Fin janvier, Sarkozy ironisait devant les parlementaires UMP au sujet de son choix d’être le président-candidat de l’austérité et de la TVA sociale : « Pour les uns je me suiciderais. Eh bien, je suis le suicidé le plus en forme de France ! » La fuite en avant suppose les rodomontades et le bluff jusqu’à... la chute. On voit mal comment le non-candidat pourrait passer le cap de l’élection présidentielle. Certains députés UMP sont, semble-t-il, taraudés par le doute... Étrange campagne en effet que celle de Sarkozy qui espère peut-être conjurer le sort en n’annonçant pas sa candidature, « de toute façon, l’attente crée le désir » (!), tout en décidant une série de mesures dont la mise en œuvre ne se ferait qu’une fois l’élection présidentielle passée...
Étrange discours aussi que celui qui se réfère en permanence à l’Allemagne, sa chancelière, ses syndicats, ses socialistes comme Schrœder, sa compétitivité.., comme s’il cherchait ailleurs la force qui lui manque.
Sentant le sol se dérober sous ses pieds, Nicolas le petit n’en continue pas moins sa sinistre besogne. Après avoir convoqué les directions syndicales au « sommet social » du 18 janvier pour annoncer une première série d’attaques, le 29 janvier, sur 9 chaînes de télévision, interrogé par des journalistes serviles, il a continué la charge avec ses deux principales attaques : la TVA sociale et les accords de compétitivité négociés entreprise par entreprise. Les deux visent à faire brutalement baisser le « coût du travail », c’est-à-dire le salaire direct ou indirect.
La première a concentré le mécontentement jusque dans les rangs des députés UMP mais la seconde est encore plus dure et perverse. Elle permettra aux patrons, sans attendre, dès ce mois de février, de négocier entreprise par entreprise des accords sur le temps de travail et les salaires en fonction des seuls besoins de l’entreprise, c’est-à-dire des patrons et des gros actionnaires. La porte ouverte à tous les chantages, une remise en cause du droit du travail qui permet de réaliser des accords locaux moins protecteurs pour les salariés que ce permet le droit du travail en privant ces derniers de toute possibilité de recours.
Il a fallu attendre le meeting de la CGT sur les retraites, le 31 janvier, au Zénith à Paris, pour entendre, du point de vue syndical, une condamnation claire de cette politique.
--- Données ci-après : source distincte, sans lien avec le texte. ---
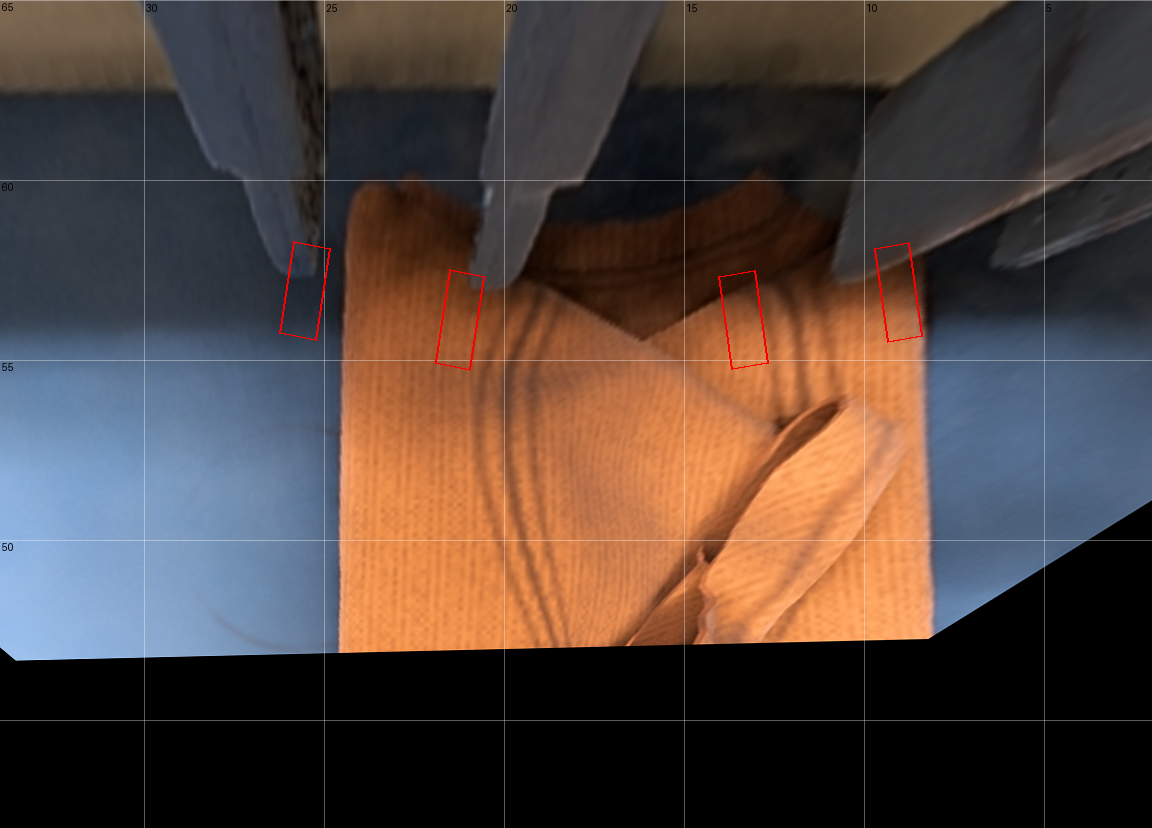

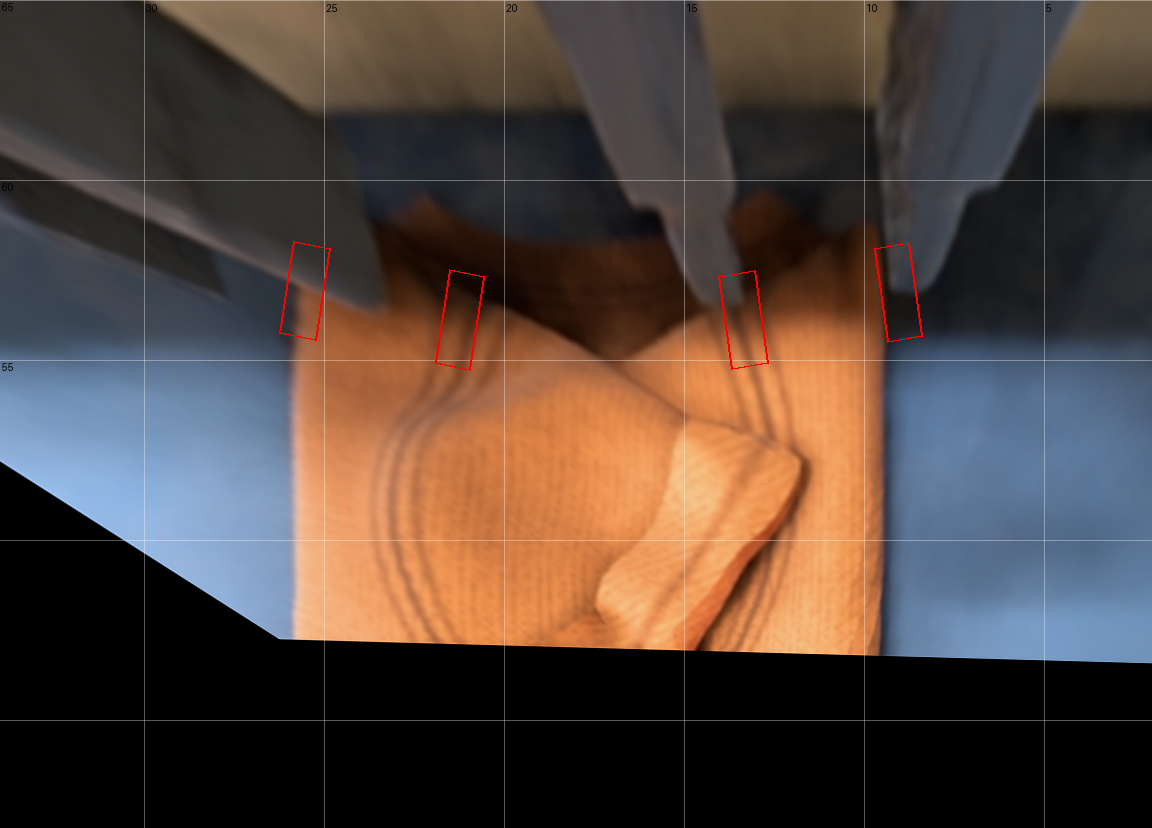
Bernard Thibault a qualifié d’« arnaque » le transfert d’une partie des charges patronales sur la TVA. Concernant les négociations sur la compétitivité-emploi, il a affirmé que la CGT « ne va pas collaborer à cette opération de sabotage du droit social et appelé à préparer une puissante mobilisation de toutes les professions le 29 février prochain pour dire non à l’austérité » en souhaitant créer les conditions d’une mobilisation « unitaire » avec d’autres syndicats. Certes la politique de la direction de la CGT ne veut pas l’affrontement et s’inscrit dans un soutien à la gauche libérale et antilibérale.
Mais par-delà les calculs électoraux, l’initiative annoncée par Bernard Thibault peut être le point de départ d’une bataille unitaire qui devrait réunir « syndicats, partis politiques et associations » comme l’a déclaré Philippe Poutou. « Il faut qu’on organise ensemble une bataille politique avant l’élection pour empêcher les dernières attaques de Sarkozy [...] il faut une lutte d’ensemble, une grève générale », a-t-il affirmé. Oui, il faut mettre un coup d’arrêt à l’offensive engagée par Sarkozy et le Medef contre les travailleurs et toute la population. La victoire des ouvrières de Lejaby est bien la démonstration que le monde du travail a les moyens politiques d’agir.
Christine Lagarde déclarait, elle-même, peu avant, s’adressant aux dirigeants de l’Union européenne : « il y a une chose que nous devons tous comprendre : c’est que nous nous trouvons aujourd’hui à un tournant décisif. Il ne s’agit pas de sauver un pays ou une région. Il s’agit d’empêcher que le monde ne se laisse happer par une spirale de dégradation économique ». Certes, mais ce n’est pas du côté du FMI ou de la BCE que viendront les réponses. Ils sont responsables de cette « spirale de dégradation économique » et, faut-il ajouter, sociale et démocratique. La réponse ne peut venir que des travailleurs et de la population pour imposer un plan d’urgence sociale, démocratique, écologique qui implique une annulation de la dette et la mise sous tutelle des banques, leur expropriation pour créer un service public bancaire.